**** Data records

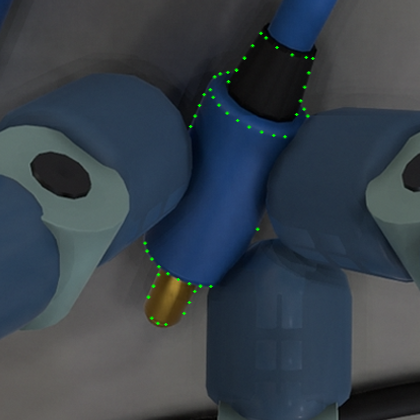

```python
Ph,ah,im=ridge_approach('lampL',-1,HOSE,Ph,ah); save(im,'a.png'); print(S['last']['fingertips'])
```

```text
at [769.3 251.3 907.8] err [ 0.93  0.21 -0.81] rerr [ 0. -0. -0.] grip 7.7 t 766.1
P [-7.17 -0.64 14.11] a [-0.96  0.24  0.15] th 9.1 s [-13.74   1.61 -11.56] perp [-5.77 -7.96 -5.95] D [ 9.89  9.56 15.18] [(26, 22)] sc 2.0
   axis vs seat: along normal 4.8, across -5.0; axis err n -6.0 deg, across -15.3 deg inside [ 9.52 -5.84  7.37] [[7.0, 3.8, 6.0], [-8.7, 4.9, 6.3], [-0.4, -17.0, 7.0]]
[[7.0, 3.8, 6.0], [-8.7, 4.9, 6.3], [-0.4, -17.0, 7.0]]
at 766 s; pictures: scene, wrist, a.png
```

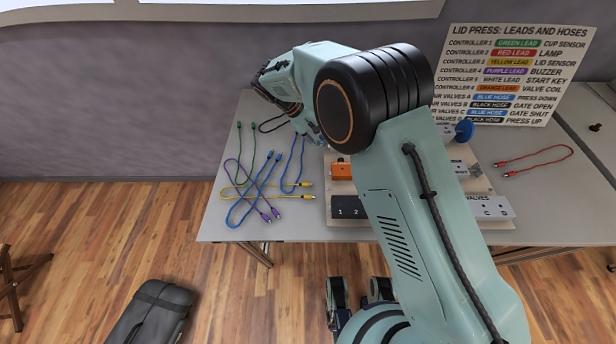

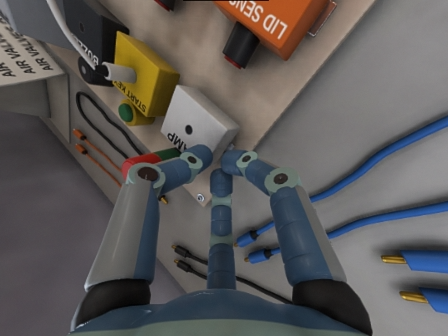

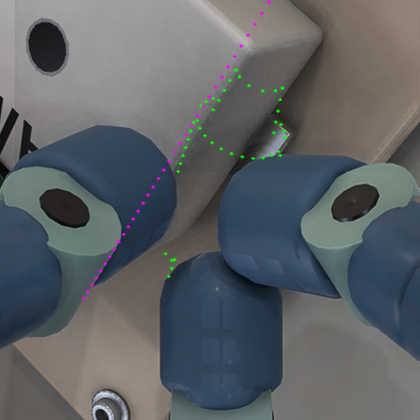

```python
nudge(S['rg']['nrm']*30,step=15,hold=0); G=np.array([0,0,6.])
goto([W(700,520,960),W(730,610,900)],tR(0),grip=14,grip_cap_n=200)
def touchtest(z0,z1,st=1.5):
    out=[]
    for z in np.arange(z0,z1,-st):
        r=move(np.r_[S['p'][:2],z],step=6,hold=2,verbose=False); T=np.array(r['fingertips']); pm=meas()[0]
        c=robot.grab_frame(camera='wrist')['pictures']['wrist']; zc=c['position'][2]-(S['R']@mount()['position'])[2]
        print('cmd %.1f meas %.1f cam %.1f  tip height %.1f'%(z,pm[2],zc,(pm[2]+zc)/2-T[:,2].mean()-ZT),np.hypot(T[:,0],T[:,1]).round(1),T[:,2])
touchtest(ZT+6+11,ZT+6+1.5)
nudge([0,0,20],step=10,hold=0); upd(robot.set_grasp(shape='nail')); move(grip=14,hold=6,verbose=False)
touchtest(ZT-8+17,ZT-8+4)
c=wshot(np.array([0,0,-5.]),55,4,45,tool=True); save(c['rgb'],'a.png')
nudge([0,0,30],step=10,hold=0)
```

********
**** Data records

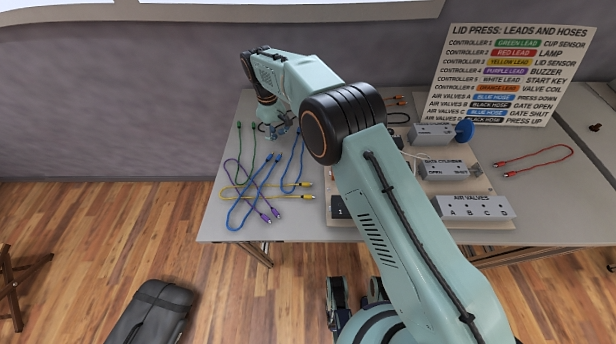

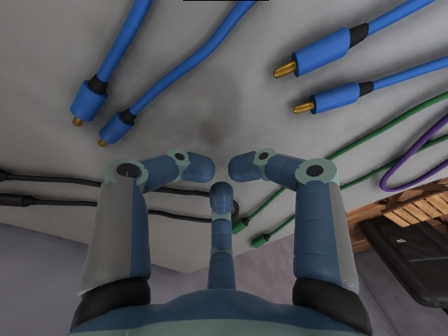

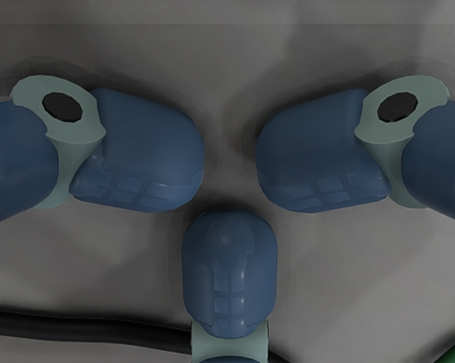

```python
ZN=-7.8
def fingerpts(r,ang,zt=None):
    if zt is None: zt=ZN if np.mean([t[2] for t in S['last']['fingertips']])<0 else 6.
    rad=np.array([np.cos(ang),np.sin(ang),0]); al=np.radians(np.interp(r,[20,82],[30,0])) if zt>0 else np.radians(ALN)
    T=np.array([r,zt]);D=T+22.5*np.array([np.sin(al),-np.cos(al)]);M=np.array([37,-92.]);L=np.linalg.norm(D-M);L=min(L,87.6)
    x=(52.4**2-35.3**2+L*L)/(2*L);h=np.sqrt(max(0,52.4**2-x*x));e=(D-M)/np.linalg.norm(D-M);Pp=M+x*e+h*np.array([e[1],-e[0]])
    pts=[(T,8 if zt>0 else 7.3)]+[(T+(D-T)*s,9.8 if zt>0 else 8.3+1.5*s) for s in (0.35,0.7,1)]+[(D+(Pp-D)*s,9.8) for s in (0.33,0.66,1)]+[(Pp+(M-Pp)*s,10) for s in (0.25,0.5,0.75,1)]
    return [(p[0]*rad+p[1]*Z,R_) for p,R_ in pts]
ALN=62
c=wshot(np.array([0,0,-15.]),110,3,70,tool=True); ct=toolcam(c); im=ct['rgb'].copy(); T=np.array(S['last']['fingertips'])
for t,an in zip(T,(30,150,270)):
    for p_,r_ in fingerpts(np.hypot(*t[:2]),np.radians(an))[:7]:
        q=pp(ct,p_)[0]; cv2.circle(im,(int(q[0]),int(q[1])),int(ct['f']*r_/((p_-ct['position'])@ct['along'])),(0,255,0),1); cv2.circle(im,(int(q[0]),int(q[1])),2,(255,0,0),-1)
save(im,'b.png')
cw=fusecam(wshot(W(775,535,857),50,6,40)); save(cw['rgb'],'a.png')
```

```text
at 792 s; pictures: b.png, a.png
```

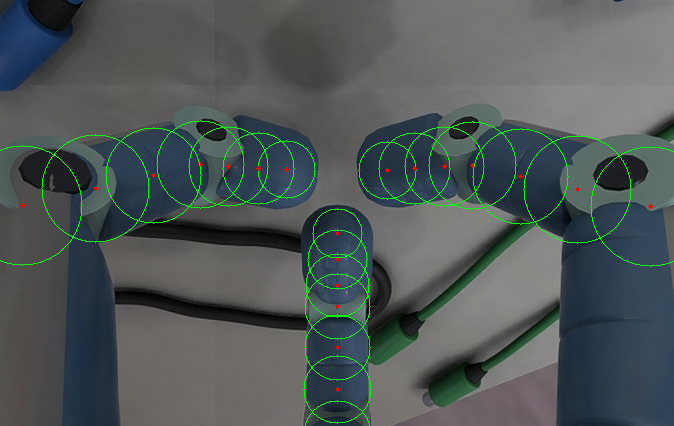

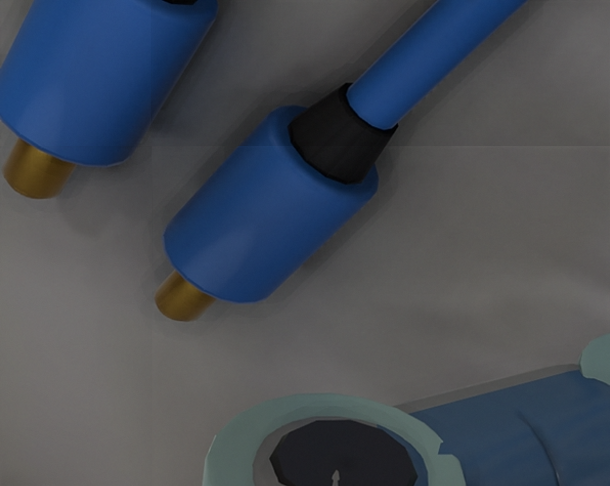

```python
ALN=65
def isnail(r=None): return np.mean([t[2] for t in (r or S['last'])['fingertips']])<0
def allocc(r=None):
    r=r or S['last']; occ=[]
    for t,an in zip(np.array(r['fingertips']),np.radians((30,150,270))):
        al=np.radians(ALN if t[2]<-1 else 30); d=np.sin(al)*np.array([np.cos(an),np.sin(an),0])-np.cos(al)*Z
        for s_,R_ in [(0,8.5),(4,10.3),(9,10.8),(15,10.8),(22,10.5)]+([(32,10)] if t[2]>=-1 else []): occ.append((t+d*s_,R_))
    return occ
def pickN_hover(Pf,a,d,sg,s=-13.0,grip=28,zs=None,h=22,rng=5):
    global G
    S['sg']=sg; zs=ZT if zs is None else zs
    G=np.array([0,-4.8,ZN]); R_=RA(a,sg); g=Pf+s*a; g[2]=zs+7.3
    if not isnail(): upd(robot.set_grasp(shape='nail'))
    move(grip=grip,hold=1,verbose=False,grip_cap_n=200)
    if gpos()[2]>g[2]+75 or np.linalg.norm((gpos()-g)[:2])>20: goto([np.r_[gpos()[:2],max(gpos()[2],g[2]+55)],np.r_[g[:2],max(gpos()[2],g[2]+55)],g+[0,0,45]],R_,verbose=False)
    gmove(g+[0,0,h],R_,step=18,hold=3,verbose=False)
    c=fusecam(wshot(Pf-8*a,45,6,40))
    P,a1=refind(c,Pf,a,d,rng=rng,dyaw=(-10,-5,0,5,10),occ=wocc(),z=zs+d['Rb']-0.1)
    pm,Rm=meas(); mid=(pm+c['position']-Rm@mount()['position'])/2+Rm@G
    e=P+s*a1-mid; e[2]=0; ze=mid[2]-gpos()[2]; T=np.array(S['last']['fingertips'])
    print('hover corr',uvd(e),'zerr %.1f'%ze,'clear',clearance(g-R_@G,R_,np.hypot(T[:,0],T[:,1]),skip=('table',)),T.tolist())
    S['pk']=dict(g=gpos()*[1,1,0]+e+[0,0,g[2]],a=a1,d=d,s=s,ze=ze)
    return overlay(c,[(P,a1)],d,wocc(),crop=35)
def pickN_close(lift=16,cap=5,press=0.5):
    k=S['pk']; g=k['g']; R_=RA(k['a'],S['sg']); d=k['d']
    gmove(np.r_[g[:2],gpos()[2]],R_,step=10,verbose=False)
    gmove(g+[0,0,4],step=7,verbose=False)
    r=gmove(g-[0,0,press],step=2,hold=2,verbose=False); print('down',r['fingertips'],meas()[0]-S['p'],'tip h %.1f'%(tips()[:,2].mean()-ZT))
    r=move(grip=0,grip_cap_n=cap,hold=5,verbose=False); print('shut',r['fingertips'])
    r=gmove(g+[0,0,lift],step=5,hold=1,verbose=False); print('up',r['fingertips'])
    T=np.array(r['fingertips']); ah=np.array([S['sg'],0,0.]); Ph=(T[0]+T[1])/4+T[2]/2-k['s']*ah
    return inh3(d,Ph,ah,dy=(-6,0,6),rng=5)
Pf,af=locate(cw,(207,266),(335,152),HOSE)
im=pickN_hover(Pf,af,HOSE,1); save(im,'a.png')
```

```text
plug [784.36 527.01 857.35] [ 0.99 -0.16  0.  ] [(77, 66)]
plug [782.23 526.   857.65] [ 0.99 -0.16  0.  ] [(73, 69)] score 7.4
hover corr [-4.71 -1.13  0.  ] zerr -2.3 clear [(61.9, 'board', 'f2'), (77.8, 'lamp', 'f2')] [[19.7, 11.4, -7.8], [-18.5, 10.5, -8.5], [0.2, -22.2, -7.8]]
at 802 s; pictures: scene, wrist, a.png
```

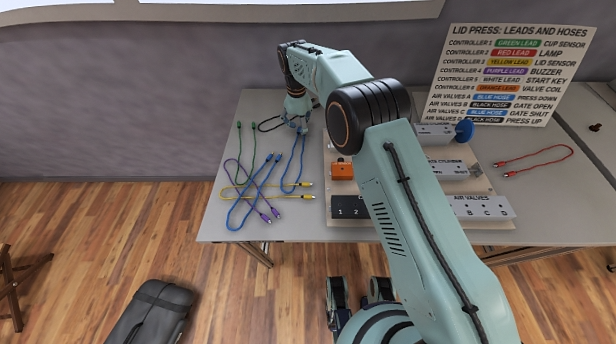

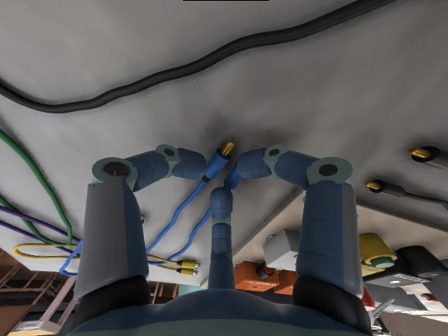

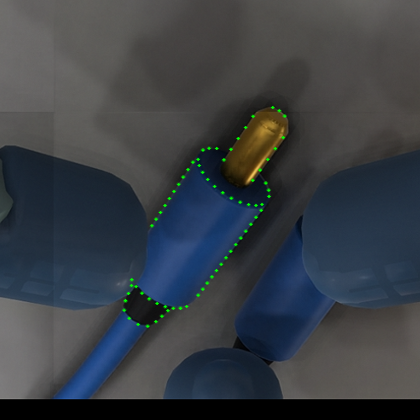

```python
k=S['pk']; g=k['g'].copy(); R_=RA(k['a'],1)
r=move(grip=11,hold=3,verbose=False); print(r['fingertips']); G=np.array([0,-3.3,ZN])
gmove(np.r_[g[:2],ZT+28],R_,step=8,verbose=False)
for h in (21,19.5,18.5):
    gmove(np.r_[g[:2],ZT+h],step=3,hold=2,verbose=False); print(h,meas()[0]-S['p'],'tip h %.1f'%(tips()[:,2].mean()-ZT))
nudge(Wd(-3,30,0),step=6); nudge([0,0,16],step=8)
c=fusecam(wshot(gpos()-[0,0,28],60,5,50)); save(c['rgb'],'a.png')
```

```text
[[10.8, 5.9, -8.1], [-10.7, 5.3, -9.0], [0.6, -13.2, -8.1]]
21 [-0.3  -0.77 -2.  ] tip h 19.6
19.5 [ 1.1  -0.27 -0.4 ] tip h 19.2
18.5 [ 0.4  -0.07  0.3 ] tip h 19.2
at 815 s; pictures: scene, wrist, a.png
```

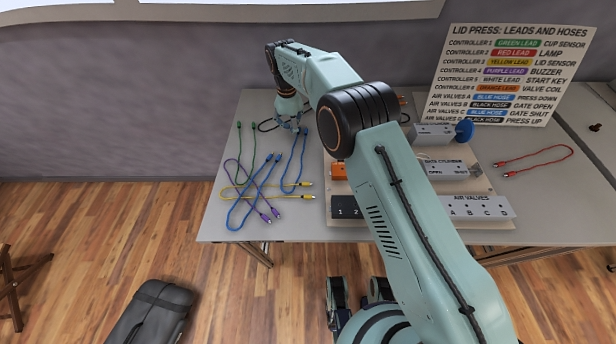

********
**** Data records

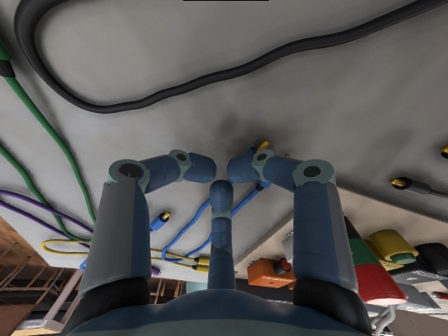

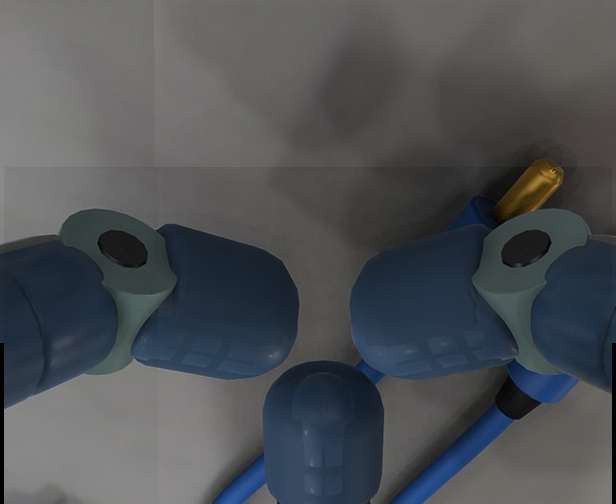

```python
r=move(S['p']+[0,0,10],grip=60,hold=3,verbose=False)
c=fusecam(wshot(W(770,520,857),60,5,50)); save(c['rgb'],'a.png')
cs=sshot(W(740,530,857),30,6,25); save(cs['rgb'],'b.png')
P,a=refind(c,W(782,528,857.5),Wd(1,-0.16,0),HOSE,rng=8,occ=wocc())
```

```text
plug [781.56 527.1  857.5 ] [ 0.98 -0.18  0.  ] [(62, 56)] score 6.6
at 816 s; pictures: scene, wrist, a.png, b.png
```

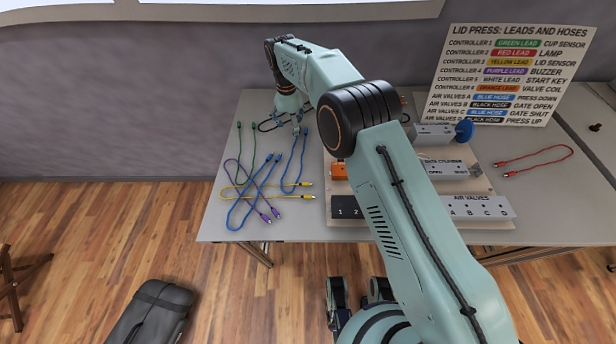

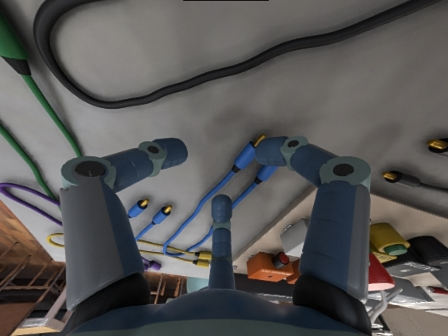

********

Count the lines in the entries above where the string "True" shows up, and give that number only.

2